Giornata mondiale della felicità: perché i marinai hanno buoni motivi per ridere
Il successo sportivo può anche rendere felici. Il Team Malizia alla The Ocean Race 2023 dopo la tappa 7 | Foto Ricardo Pinto / Team Malizia
La Finlandia è ancora una volta in testa alla classifica mondiale della felicità, mentre la Germania ha registrato un leggero aumento. Per i velisti, questa è più di una nota a margine, poiché molte cose che promuovono il benessere sono scontate sull'acqua.

Il 20 marzo è la Giornata mondiale della felicità. È ufficialmente chiamata Giornata internazionale della felicità. È stata istituita dalle Nazioni Unite per pubblicizzare la felicità, il benessere e la qualità della vita come obiettivi politici e sociali. Il 12 luglio 2012, l'Assemblea generale delle Nazioni Unite ha deciso di dichiarare il 20 marzo la Giornata internazionale della felicità con la risoluzione 66/281. La giornata è stata celebrata ufficialmente per la prima volta nel 2013.
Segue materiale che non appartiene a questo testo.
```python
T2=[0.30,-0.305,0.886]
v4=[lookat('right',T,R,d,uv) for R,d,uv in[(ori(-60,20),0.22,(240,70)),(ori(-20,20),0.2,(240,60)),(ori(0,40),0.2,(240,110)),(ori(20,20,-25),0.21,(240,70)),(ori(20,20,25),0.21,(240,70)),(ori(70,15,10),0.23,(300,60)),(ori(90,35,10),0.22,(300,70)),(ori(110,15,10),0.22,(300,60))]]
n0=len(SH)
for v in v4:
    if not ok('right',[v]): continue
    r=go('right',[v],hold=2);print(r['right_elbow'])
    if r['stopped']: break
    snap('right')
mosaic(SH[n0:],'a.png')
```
Questa data è particolarmente interessante per gli sport acquatici. Dopo tutto, molte delle cose che la ricerca associa alla soddisfazione della vita sono quasi scontate in acqua. L'esperienza della natura, l'esercizio fisico, la socializzazione e la fuga dalla vita quotidiana sono tutte parti integranti della navigazione.

Cosa mostra la nuova classifica della felicità

La Giornata Mondiale della Felicità mette regolarmente a fuoco anche il Rapporto Mondiale della Felicità. Il rapporto è pubblicato dal Wellbeing Research Centre dell'Università di Oxford insieme a Gallup e al Sustainable Development Solutions Network delle Nazioni Unite. Non misura solo l'umore o il buonumore spontaneo. Si basa sulla cosiddetta Scala di Cantril, ovvero la valutazione della propria vita su una scala da 0 a 10.

La Finlandia rimane al vertice

Non è più una sorpresa che la Finlandia sia ancora una volta al primo posto. Il Paese si è classificato al primo posto ininterrottamente dal 2017 e il rapporto non indica un unico segreto del successo, ma diversi fattori stabili. Tra questi, la fiducia sociale, la sicurezza sociale, il funzionamento delle istituzioni e lo stretto rapporto con la natura.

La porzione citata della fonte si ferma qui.